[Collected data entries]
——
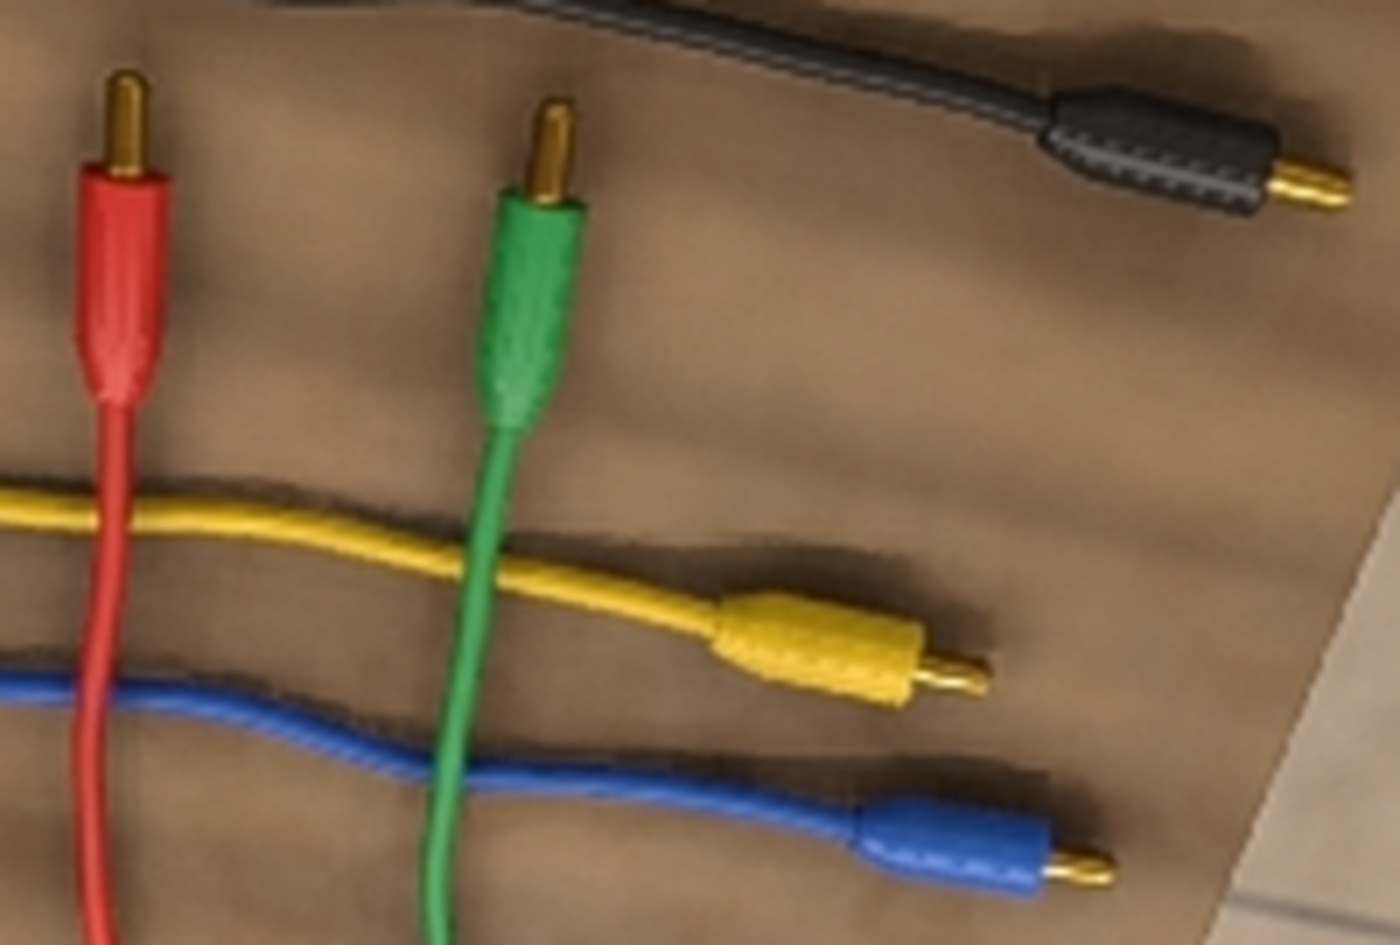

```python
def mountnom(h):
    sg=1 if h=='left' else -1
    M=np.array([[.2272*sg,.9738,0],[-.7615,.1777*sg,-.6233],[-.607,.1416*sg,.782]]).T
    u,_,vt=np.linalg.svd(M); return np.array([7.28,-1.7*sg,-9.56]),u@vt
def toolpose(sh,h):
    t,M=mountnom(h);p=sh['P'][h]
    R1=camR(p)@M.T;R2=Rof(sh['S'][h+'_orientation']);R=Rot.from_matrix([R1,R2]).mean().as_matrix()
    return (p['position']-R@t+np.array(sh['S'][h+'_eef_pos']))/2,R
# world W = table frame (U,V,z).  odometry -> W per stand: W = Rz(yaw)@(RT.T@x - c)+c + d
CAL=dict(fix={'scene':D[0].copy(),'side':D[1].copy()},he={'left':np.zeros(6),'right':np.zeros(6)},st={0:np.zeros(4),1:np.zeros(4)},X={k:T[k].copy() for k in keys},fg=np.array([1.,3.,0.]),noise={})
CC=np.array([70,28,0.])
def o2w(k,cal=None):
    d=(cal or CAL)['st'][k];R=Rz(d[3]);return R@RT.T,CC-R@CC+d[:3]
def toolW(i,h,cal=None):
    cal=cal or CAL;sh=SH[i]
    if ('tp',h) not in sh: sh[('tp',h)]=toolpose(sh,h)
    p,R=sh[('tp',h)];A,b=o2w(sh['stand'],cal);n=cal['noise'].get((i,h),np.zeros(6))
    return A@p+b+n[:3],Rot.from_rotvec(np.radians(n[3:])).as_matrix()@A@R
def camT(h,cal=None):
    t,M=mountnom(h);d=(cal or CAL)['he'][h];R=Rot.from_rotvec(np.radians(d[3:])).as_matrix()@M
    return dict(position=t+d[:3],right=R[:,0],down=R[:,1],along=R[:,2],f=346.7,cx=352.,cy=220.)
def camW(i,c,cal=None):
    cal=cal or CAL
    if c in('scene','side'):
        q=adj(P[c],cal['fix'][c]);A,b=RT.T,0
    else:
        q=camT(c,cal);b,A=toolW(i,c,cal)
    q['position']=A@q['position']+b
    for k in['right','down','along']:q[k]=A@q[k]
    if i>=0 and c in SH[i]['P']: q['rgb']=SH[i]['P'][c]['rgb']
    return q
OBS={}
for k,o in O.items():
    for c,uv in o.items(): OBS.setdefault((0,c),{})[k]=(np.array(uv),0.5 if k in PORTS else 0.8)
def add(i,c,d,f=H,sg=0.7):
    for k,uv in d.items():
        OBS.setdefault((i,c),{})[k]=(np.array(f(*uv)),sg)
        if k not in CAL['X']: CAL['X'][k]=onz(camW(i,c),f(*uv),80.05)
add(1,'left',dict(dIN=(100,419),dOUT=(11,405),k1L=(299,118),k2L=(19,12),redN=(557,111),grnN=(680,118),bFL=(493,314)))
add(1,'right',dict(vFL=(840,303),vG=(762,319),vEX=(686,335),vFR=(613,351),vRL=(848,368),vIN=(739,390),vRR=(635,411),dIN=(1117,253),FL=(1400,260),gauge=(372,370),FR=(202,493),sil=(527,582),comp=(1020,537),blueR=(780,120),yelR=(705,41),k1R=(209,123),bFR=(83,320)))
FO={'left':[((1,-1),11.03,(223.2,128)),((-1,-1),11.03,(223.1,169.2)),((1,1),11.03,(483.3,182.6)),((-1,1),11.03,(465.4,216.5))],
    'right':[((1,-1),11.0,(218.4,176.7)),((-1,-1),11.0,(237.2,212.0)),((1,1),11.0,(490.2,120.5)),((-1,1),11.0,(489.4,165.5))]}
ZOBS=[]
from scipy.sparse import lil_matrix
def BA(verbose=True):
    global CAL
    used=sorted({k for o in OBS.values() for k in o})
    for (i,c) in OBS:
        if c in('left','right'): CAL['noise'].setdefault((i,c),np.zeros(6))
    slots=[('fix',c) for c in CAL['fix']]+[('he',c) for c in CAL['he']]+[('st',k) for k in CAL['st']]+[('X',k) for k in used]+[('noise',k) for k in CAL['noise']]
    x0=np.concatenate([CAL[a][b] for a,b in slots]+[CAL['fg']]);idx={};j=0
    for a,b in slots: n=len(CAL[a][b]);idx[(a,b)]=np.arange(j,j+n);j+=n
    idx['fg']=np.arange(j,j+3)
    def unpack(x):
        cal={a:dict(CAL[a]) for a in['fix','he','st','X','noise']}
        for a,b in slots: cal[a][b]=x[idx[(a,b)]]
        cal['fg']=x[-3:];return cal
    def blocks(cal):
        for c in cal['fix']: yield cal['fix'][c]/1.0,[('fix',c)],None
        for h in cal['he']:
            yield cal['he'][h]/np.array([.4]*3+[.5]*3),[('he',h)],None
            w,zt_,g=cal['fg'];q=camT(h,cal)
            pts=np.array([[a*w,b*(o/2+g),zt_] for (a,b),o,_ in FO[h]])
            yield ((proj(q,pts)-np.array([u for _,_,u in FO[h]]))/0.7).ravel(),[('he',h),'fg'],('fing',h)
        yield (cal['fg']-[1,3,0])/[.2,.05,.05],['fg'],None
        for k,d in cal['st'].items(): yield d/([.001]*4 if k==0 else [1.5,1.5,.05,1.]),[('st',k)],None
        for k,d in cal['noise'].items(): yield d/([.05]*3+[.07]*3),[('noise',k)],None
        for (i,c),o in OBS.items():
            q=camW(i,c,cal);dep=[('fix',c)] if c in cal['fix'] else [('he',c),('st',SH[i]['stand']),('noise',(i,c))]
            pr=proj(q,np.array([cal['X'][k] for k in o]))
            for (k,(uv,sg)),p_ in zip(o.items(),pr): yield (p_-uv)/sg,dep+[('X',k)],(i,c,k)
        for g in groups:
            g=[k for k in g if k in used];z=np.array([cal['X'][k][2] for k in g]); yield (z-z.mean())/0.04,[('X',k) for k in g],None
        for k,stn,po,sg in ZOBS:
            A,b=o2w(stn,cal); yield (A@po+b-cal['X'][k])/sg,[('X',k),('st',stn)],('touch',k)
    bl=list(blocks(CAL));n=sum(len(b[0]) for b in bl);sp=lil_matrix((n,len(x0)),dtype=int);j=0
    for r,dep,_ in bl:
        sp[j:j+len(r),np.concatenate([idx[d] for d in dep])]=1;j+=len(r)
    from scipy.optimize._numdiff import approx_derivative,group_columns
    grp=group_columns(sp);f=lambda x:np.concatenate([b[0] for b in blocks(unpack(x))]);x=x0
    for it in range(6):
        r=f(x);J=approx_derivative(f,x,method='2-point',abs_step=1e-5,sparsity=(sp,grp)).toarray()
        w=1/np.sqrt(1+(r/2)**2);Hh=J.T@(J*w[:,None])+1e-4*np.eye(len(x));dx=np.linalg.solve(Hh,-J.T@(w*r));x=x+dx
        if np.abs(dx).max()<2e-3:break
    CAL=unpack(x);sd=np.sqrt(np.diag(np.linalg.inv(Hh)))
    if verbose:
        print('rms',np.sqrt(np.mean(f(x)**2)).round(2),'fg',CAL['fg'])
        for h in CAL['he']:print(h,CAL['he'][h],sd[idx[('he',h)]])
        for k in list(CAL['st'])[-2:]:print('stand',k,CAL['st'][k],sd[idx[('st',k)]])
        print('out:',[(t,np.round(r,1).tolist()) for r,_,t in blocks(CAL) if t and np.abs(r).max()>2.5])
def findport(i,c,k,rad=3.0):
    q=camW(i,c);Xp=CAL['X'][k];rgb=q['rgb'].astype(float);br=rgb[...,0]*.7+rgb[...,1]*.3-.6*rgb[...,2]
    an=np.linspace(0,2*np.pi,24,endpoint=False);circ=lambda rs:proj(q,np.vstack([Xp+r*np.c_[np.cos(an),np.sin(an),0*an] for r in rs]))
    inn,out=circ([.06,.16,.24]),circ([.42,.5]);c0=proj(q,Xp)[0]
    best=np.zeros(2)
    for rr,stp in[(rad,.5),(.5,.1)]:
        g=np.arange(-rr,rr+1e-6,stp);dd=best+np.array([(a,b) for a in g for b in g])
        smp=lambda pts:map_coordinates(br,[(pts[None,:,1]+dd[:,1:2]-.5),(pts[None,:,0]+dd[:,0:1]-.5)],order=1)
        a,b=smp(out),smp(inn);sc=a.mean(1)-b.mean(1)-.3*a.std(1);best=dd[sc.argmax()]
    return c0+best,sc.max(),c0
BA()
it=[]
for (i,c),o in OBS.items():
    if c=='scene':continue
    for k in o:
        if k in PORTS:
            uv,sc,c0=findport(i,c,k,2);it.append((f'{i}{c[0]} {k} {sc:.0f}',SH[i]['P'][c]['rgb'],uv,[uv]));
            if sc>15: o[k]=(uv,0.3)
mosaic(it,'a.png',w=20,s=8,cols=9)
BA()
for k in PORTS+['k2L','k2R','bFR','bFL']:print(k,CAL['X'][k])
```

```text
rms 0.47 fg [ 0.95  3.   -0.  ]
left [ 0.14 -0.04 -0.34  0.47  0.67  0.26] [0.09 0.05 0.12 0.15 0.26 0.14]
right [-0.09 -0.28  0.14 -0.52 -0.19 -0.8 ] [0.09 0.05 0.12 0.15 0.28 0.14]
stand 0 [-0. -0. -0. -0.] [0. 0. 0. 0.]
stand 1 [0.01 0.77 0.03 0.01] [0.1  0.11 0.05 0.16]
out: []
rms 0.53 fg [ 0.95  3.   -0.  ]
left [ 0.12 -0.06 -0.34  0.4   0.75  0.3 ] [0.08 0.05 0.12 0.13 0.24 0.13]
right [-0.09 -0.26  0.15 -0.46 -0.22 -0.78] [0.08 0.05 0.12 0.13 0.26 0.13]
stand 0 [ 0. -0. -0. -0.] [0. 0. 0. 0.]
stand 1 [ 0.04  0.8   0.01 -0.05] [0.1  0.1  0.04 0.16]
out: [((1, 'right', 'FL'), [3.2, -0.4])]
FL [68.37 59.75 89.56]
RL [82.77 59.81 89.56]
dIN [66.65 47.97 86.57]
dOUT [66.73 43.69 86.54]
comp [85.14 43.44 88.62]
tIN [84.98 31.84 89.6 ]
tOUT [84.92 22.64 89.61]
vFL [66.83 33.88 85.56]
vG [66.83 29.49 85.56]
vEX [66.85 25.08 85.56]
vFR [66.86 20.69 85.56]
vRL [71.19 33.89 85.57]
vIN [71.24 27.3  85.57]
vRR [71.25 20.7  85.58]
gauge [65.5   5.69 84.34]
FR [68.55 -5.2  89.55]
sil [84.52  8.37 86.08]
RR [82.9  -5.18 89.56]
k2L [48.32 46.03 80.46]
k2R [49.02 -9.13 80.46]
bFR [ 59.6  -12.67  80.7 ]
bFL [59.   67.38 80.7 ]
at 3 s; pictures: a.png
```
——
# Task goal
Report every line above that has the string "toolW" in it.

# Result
def toolW(i,h,cal=None):
        q=camT(c,cal);b,A=toolW(i,c,cal)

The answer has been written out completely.